What is “strategic influence”, how does it impact buyers and sellers, and what do trends in it mean for the tech market? For decades, I’ve worked to model market behavior as a means of providing another data point to surveys, which present a multitude of issues if you rely on them completely. One thing that’s come out of all that work is that major technology initiatives are driven rather than simply developing, and that the ability of a vendor to advance major technology changes depends on the degree to which it can influence buyer strategic planning. Hence, “strategic influence”.
At the start of this century, IBM was the runaway leader in strategic influence. If we set a scale using my models, and assign values to mean that a vendor has totally decisive influence (score 100), enough influence to outplay competitors (50) or no influence on strategy at all (zero), IBM in the year 2000 had a score of 48, and over the period up to 2010, it vacillated between 46 and 53. No other vendor of any type ever achieved a score even in the 40s. FYI, in the 1980s, IBM’s score hit its high of 65, but retrocasting my model, I estimate that in the late 1960s it hit 79.
Other IT vendors hit their high in the 1990s, which is also when IBM’s score dipped into the high 30s, but none of them ever equaled IBM. HPE managed to score 31 in this period, its high point, and Dell hit 27, also its highest. The only software platform player to break into the 20s was VMware, who managed 22 in 2014 and fell slowly after that, to 18 in 2023. Cloud providers hit their high between 2015 and 2022, with Microsoft leading with a high of 37. Amazon with 30, and Google at 22. They’ve all fallen by roughly 4 points since.
Network vendors did their best between 2002 and 2008, with Cisco hitting a high of 24 in that period, rivaling IT vendors, but today even Cisco can’t break into the 20s (in 2023 their score was 16). They had another boost during COVID but didn’t quite get back to their best levels.
Now let’s look beyond influence for a moment, at another metric, which is the percentage of IT spending that represents new projects, versus orderly upgrades to infrastructure. Up to the 1990s, “new” spending tended to account for between 58% and 65% of all IT spending, and since 2000 it has dropped pretty steadily, to the point where in 2023 the new projects made up only 38% of IT spending.
You can see that there’s an interesting synchrony involving strategic influence and IT spending. When IT vendors had stronger strategic influence, more project spending was present. This raises the question of which factor was the driver. My older data from users can’t answer that, but the free-form commentary I’ve gotten over the last year can offer some insight.
Enterprises seem to have boosted their project activity in response to vendors having delivered new technology that opened up new avenues for applying IT at a good ROI. Up to some point in the 1990s, this happened on a regular cycle whose average length was roughly 12 years, but those cycles then ceased. I contend that this failure to introduce new paradigms was the leading cause of the decline in “new” IT spending, and also for shifts in strategic influence. No new paradigms, no new spending.

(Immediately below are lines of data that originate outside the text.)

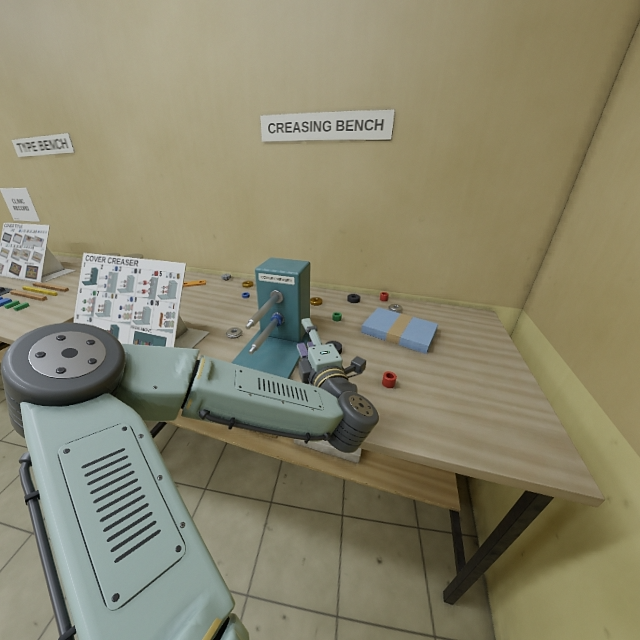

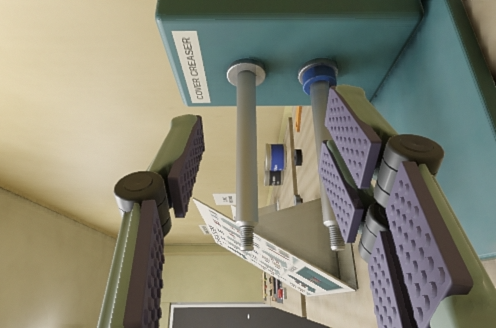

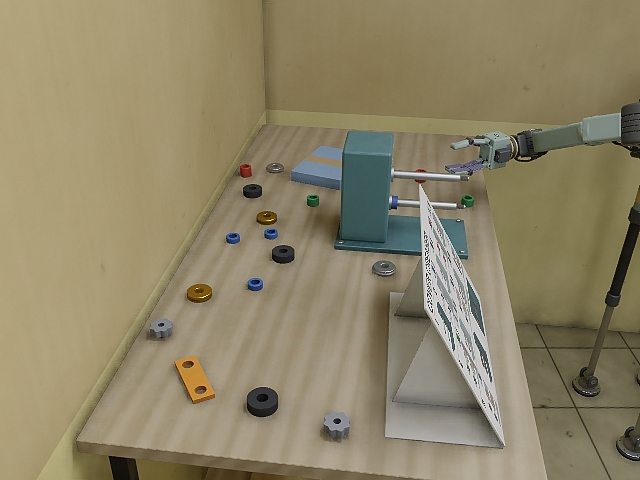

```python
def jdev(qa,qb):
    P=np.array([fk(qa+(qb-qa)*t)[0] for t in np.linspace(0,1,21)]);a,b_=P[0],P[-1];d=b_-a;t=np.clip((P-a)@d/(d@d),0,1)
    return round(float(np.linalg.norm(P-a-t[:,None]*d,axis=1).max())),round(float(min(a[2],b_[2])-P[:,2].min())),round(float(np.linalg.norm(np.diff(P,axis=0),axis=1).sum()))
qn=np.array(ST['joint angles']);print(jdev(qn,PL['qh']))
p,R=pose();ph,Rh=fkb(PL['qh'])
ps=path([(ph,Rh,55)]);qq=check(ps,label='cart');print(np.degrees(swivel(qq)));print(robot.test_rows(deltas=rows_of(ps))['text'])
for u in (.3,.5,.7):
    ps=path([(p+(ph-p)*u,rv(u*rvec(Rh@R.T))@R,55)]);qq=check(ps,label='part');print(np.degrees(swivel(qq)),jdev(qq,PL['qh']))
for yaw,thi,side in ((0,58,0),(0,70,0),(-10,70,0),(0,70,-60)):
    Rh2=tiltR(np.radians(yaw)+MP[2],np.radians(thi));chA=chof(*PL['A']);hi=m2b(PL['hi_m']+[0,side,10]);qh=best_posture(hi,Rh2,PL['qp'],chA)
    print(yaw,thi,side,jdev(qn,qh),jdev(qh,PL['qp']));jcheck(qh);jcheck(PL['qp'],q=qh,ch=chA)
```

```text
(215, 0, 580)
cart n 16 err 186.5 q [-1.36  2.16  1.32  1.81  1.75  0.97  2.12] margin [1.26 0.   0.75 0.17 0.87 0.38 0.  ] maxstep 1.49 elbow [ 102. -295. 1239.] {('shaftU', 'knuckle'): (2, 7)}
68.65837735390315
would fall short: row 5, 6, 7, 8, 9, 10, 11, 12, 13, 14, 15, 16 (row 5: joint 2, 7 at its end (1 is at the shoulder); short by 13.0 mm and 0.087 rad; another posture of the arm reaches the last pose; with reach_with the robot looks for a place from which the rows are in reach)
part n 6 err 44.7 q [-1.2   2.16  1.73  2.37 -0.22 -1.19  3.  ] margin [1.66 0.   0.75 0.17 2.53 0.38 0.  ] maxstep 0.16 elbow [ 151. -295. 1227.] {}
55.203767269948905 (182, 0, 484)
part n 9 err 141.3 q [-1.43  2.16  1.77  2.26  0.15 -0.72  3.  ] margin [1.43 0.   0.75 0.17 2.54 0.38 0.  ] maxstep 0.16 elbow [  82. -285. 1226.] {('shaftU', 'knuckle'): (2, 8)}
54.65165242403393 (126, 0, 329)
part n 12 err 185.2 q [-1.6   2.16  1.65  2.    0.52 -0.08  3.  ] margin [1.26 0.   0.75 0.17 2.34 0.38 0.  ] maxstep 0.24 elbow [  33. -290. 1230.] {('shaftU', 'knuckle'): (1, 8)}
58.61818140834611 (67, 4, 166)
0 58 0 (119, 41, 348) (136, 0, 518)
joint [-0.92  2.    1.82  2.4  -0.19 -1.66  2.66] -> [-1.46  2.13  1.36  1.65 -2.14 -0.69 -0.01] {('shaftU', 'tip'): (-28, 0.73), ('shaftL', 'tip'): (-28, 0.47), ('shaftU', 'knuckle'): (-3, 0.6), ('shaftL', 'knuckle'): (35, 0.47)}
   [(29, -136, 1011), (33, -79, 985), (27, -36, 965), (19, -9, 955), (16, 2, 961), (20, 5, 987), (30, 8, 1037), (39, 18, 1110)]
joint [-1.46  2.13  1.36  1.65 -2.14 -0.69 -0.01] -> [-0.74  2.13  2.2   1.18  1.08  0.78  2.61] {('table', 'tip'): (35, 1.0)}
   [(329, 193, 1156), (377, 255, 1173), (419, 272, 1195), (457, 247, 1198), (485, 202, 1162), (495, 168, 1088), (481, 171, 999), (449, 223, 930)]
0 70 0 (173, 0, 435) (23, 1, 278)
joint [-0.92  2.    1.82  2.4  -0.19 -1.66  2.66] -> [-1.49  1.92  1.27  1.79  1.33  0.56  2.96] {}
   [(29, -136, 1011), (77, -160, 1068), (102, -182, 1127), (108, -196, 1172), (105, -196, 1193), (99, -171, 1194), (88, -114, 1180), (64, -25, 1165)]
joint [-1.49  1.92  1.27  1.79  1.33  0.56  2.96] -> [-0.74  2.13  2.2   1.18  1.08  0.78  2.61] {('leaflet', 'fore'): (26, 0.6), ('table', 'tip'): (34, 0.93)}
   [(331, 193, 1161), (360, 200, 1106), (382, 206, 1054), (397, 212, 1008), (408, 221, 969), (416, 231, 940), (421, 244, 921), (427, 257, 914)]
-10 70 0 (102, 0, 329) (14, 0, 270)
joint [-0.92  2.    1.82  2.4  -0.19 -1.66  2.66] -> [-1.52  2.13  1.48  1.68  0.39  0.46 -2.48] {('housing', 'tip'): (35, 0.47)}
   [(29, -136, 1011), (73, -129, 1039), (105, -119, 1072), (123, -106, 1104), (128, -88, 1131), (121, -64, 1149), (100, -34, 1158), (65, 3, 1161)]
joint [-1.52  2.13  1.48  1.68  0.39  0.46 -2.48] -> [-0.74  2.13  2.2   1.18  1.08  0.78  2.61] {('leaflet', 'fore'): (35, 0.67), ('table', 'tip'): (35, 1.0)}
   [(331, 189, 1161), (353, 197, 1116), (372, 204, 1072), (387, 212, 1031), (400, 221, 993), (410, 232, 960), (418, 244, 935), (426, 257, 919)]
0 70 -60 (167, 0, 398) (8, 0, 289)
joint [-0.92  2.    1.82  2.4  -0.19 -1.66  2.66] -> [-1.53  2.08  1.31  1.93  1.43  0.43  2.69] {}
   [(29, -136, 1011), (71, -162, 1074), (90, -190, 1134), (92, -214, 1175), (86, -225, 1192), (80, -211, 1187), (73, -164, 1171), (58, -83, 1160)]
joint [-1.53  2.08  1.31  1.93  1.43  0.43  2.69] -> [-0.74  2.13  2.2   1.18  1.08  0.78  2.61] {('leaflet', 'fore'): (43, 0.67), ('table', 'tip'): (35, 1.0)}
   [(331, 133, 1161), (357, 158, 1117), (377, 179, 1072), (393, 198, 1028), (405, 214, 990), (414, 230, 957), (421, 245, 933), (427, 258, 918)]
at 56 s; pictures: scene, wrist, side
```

So can we declare that the chain of events? Not totally, because my enterprise chats also suggest that as new project spending declined, vendor strategic influence fell because there were fewer initiatives where that influence could be applied. And as budgets focused on cost control, vendors became more cautious about even proposing something new. So you can see an element of circularity here.
Wouldn’t vendors, faced with falling IT spending, want to introduce something new? Sure, but here we encounter another force, the “higher apple” problem. The technology shifts needed to move the needle on productivity gains have grown, because the easy connections between tech and productivity have already been exploited. What’s needed now is more of an ecosystem than a product. A lot of pieces have to be put into place, and that means either that a vendor has to share profits with others who supply missing elements, or have enough strategic influence to insure that if they supply all of the pieces, they can drive the project and lock it in to themselves. And, of course, drive a “spend more” story in a market that’s been dominated by “control costs”.
I think this is more of a factor in network equipment, and even IT spending than I first believed, because of this positive-feedback effect. We are now in a market situation where buyers have become conditioned to maintaining the status quo, at first because they weren’t being presented with any transformational technology options, and then almost out of habit. Vendors then found it harder to offer anything that didn’t control costs and simply hold the line. And the problems with transformational new projects that started the whole mess became more acute because cost-driven buyers don’t promote aggressive new product planning.
IBM, champion of strategic influence, missed on revenue yesterday. They also announced their acquisition of HashiCorp to improve their already-strong position in hybrid cloud. Their consulting revenue was down slightly versus 2023, and I think that reflects growing buyer concerns about the economy overall. Even with strong strategic engagement, IBM can’t promote aggressive new project adoption against such a negative tide. It’s the biggest tech problem of our time; how do we restore confidence that IT can really improve and transform business. It’s a question that’s going to get harder to answer as buyers get more ossified into the status quo.